Nichts tun und nicht werten
Angehende Erzieher üben sich in Achtsamkeit
Königsfeld. Achtsamkeit ist laut der Internet-Enzyklopädie Wikipedia „ein Zustand von Geistesgegenwart, in dem ein Mensch hellwach die gegenwärtige Verfasstheit seiner direkten Umwelt, seines Körpers und seines Gemüts erfährt, ohne von Gedankenströmen, Erinnerungen, Phantasien oder starken Emotionen abgelenkt zu sein, ohne darüber nachzudenken oder diese Wahrnehmungen zu bewerten.“
An den Fachschulen für Sozialwesen und Sozialpädagogik der Zinzendorfschulen haben angehende Erzieherinnen und über 32 Stunden an einem Wahlpflichtfach zu diesem Thema teilgenommen. „Mir ging es dabei darum, das etwas strapazierte Konzept der Achtsamkeit als Nutzen für das pädagogische Handeln zu vermitteln“, erklärte die Lehrerin Bianca Jäger den Hintergrund ihres Angebotes.
In dem Kurs lernten die jungen Erwachsenen, das Handeln ihres Gegenübers zunächst wertfrei aufzunehmen. Konkret bedeutet das für die angehenden Erzieherinnen und Erzieher, die Persönlichkeit des von ihnen betreuten Kindes erst einmal stehen zu lassen. Ein kurzes Innehalten erlaubt den Blick auf die individuelle Situation. Erst danach sollte eine Reaktion auf Worte oder Taten folgen.

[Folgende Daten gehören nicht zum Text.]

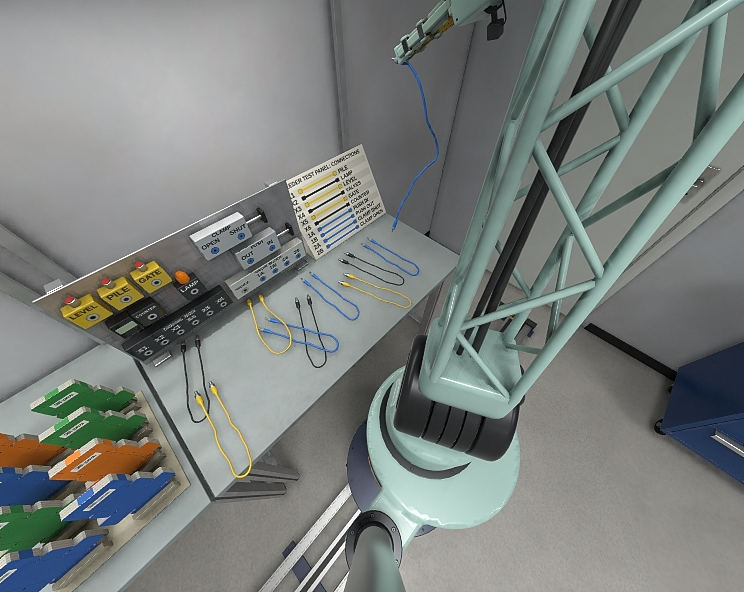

Anhand verschiedener Übungen entwickeln die Teilnehmer eine hohe Präsenz im Umgang mit sich selbst und den Kindern. „Es ist eine Verankerung im Hier und jetzt“, so Bianca Jäger. Was so einfach klingt, sei aber ziemlich schwer in einer Welt, in der Multitasking und permanente Erreichbarkeit den Alltag bestimmen. Übungen im Nichtstun, Kurzmeditationen oder Übungen im Freien wie zum Beispiel stilles Gehen helfen dabei, den Blick auf Positives zu lenken.
„Gerade in Coronazeiten, die viele als emotionale Belastung empfinden, ist Achtsamkeit sehr hilfreich“, meint die Lehrerin. „Man braucht nicht viel, es muss einem aber wichtig sein.“ Durch beständige Übung könne Achtsamkeit sogar zu einer Lebenseinstellung werden.
Das haben auch die überraschend zahlreichen Teilnehmerinnen und Teilnehmer an dem Kurs festgestellt und geben ihr neues Wissen morgens als Impuls an ihre Mitschüler weiter.
Bild: Im Meditationsraum üben sich die Schülerinnen und Schüler in Achtsamkeit. Foto: Zinzendorfschulen
Zusatz-Info: Die Zinzendorfschulen in Königsfeld, eine der größten Privatschulen mit Internat in Baden-Württemberg, sind in ihrem Charakter ebenso ungewöhnlich wie in ihrem Bildungsangebot. Das Netz allgemeinbildender und beruflicher Abschlüsse ist weit gespannt von der Fachschulreife/mittleren Reife bis zur allgemeinen Hochschulreife. Sie werden von praxisnahen Berufsausbildungen in sozialpädagogischen Berufsfeldern abgerundet. Schülerinnen und Schüler – ob Externe oder in den Internaten – genießen die Atmosphäre der Geborgenheit in einem Schulwerk mit seiner mehr als 200-jährigen Geschichte und besonderen pädagogischen Grundsätzen.